ペルシャ絨毯の起源は3000年から4000年と言われており、とても歴史のある手工芸であり優れた芸術です。
羊や駱駝の毛を糸にし、様々な植物で染色をして織っていきます。気の遠くなるような作業を経て、すばらしい絨毯が作られます。
日本でペルシャ絨毯といえば、『お金持ちの家に敷かれている絨毯』という印象を持つ人が多いのではないでしょうか。
特によく見られるのは、玄関に敷かれた絹のものが主流でしょう。艶やかで繊細な絹で作られたペルシャ絨毯はとても美しいものです。日本では、財産として所有し鑑賞することが目的なのではないかと思われます。その場合、日本人にも親しみの深い絹は感性にあったのでしょう。
また、日本人は家の中では靴を脱いで生活しますので、羊毛よりも弱い絹で作られたペルシャ絨毯でも、気にすることなく使用できたのではないでしょうか。
しかしながら、本物と呼べるのは羊毛で作られたものを言うのです。それはなぜなのでしょう。
ペルシャ絨毯の良し悪しを見極めるひとつに、目の細かさがあります。目が細やかで揃っているレベルの高いものは、裏を見れば一目瞭然です。非常にきれいな模様が見てとれるはずです。
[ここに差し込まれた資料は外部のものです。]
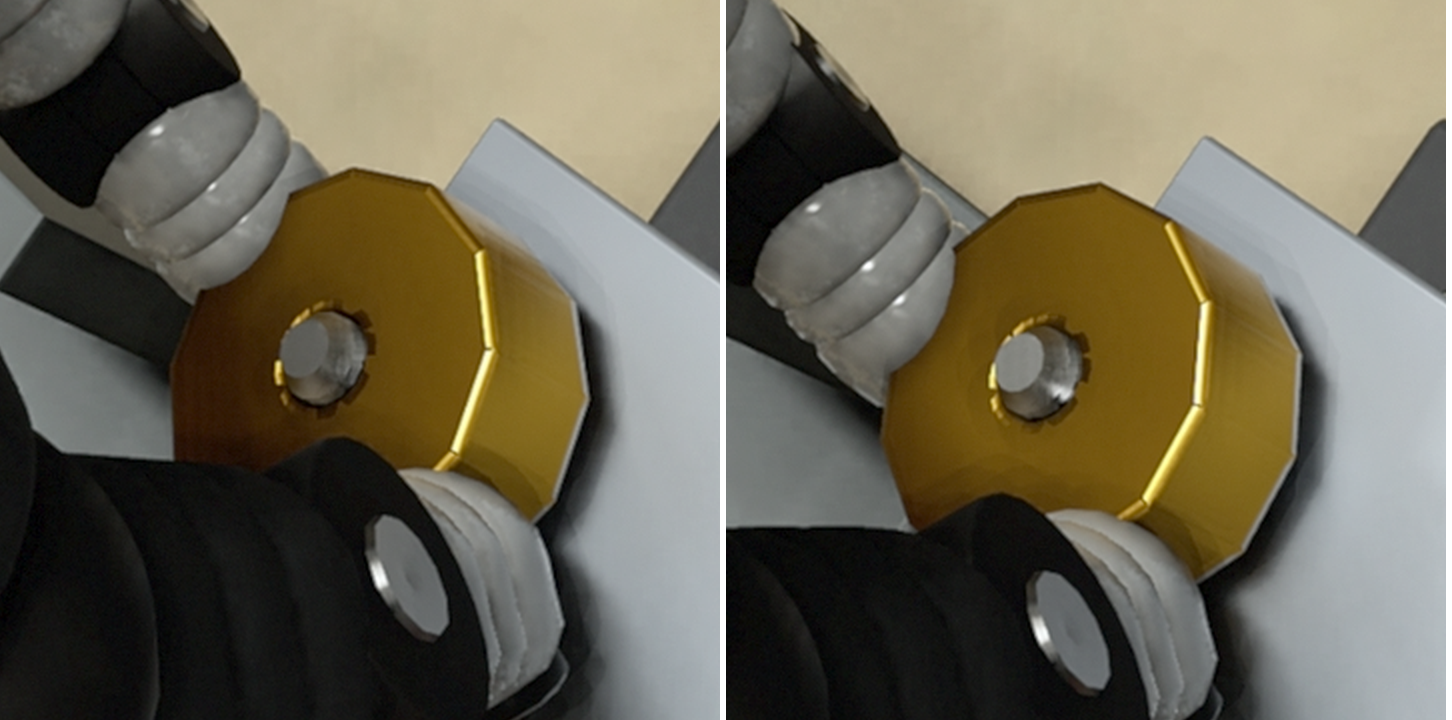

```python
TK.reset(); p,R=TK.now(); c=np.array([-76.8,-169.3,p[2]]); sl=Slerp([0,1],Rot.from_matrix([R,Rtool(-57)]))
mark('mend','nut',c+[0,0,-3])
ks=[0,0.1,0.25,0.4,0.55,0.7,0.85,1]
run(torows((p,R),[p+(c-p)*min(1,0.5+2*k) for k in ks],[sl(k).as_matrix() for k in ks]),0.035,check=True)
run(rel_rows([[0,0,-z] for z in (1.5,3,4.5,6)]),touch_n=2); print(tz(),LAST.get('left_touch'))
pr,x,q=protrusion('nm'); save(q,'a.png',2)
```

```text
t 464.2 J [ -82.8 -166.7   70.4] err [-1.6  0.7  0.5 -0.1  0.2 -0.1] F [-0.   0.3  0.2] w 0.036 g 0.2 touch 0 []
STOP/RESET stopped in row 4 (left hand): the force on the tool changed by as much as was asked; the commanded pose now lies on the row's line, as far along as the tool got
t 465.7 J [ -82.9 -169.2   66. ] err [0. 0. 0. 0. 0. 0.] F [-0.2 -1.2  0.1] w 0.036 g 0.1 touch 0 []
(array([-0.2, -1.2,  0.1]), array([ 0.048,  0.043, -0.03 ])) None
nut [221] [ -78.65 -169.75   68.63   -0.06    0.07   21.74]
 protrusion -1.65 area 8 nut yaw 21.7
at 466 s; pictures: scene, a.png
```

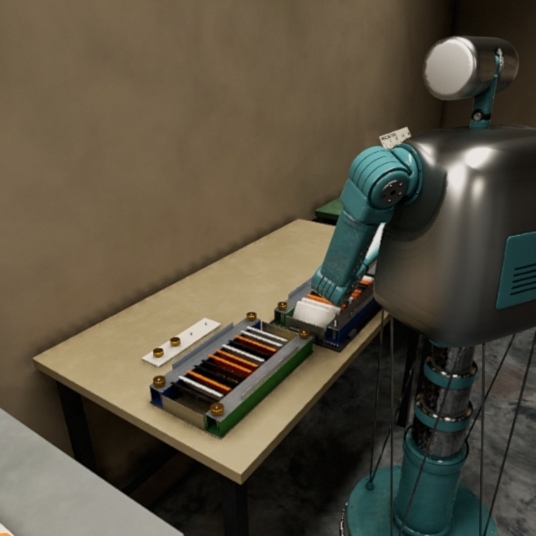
そのレベルに達するためには、まず、糸作りからなのです。
絹よりはるかに大きな素材である羊毛を細い細い糸にしていくことは大変です。
更に、その糸を柄に合わせて目を揃えて織っていく作業は、時間と技術が必要です。
そして、色の深さです。最近は化学染料を使用しているものがありますが、色の深さが違います。化学染料で染めたものは、色が鮮やかで眩しいくらいです。しかし、本物の色は天然染料を使います。鮮やかながら深みのあるなんとも味わい深い色となります。その色は褪せることなく、絹のものより時が経つにつれ深みを増していきます。
一番違いが出るのは赤です。ひとくくりに赤といっても、その幅は広く見比べて見極める目を持つしかありません。
もうひとつ、ペルシャ絨毯は色々な地方でそれぞれの特徴を見出して作られています。
幾何学模様が得意な地方、自然をモチーフにしたデザインが特徴の地方など様々です。
その中から、あなたの感性に合ったお気に入りの柄を織る地方の絨毯を見つけていただきたいのです。
ご自分の目で、糸や目の細かさ、色、そして大好きな模様を織る地方を探し、あなただけの本物の一枚を手にして下さい。
そして、是非、鑑賞するだけでなく生活の中で触れて下さい。
足ざわりの良さに驚くはずです。
絹のものは踏めば踏むほど痛みますが、羊毛のものは踏めば踏むほど艶が増していきます。
本物は艶やかに輝き続けるのです。